Елисей Ларионыч появился в наших степных местах в первую же осень, как начались Великая Европейская война. Поехали наши казаки с подводами на станцию за беженцами и привезли, в числе других, его. Около недели старик жил вместе с прочими в красном кирпичном доме, нанятом обществом для беженцев, на Купеческой улице. А потом пошел бродить: видели его то под тесовыми навесами торговых рядов, на Нижнем базаре, то в старой с большими черными, в серебре, иконами Воскресенской церкви. Становился старик около Самого церковного порога: в левой руке засаленный измятый полотняный картузишка, облупленным козырьком вниз, а правой крестится быстро и весело, точно не молится, а играет, как резвый мальчик, для поясного поклона подгибает, даже в узеньких, костяных коленках. Иногда в каком-то славном ребячьем восторге и воодушевлении начинал ни с того, ни с сего кланяться на стороны – изумленным соседям – богомольцам: «здравствуйте, добродия!»...

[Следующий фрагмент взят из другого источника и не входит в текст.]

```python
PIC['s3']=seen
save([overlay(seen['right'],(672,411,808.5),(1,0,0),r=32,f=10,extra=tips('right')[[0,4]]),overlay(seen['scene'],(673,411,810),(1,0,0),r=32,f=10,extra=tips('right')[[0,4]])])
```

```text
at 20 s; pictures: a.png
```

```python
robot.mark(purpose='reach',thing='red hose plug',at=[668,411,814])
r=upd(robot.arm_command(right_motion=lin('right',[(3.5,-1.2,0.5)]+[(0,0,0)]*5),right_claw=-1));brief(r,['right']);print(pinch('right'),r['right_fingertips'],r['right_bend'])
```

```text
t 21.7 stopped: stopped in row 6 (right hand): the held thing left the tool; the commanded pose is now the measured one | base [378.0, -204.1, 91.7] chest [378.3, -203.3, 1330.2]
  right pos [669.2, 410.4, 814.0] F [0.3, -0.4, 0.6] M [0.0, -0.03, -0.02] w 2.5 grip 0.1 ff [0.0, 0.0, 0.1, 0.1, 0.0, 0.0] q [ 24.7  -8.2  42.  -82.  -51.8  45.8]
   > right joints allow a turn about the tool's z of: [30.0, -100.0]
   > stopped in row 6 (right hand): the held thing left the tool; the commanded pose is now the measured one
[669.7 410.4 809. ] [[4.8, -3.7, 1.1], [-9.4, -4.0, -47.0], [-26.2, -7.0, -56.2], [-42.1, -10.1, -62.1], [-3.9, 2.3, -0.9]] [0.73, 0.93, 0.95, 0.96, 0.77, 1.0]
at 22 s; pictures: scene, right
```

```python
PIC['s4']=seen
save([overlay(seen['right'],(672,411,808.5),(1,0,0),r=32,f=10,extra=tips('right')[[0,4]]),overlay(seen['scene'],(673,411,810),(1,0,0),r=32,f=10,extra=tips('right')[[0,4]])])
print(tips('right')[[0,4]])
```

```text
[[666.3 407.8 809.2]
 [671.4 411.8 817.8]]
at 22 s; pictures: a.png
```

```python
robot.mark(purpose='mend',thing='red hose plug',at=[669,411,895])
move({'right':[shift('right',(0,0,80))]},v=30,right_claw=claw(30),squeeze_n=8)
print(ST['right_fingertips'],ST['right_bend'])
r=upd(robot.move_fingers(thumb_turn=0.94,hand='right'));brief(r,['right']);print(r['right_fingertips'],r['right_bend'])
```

Свои же, беженцы, привезли с собой, что Елисей Ларионович – дурачок, Христов умничек. Так и пошло по нашему городу...

Как-то приходит ко мне его старуха, Францевна, с двумя внучками – большими подростками, Христиней и Августой:

– Не заходил ли к вам, добродию, наш Елисей? Пропал старик!

Старуха у Елисея Ларионыча рослая, представительная, из лица белая, как пшеничная булка. Одевалась она по обряду своей далекой живописной Холмщнны: белые, крашеные, холстинные платья, ноги в красных чулках и берестовых, тапотках, аккуратно завязанных кудельной веревочкой, на голове тоже ярко-красный платок, как, вероятно, разрезы в глинистых красных далеких холмских горах. Также опрятно и весело одевались обе девочки...

Я сказал, что Елисей Ларионович заходил давно – дня четыре назад.

Посидели мы с его старухой долго. Рассказала она, как жили они там, на родине, в далекой несчастной Холмщине. Отличные места – зелено все, и всего много, вдоволь, не то, что в здешних пустынных степях. «Один полынь, да и тот ни к чему»... Рассказала, как хорошо они жили там: своя усадебка – невеликая, а все же не только хватало самим, а и на рынок в соседний город возили с своего огорода!..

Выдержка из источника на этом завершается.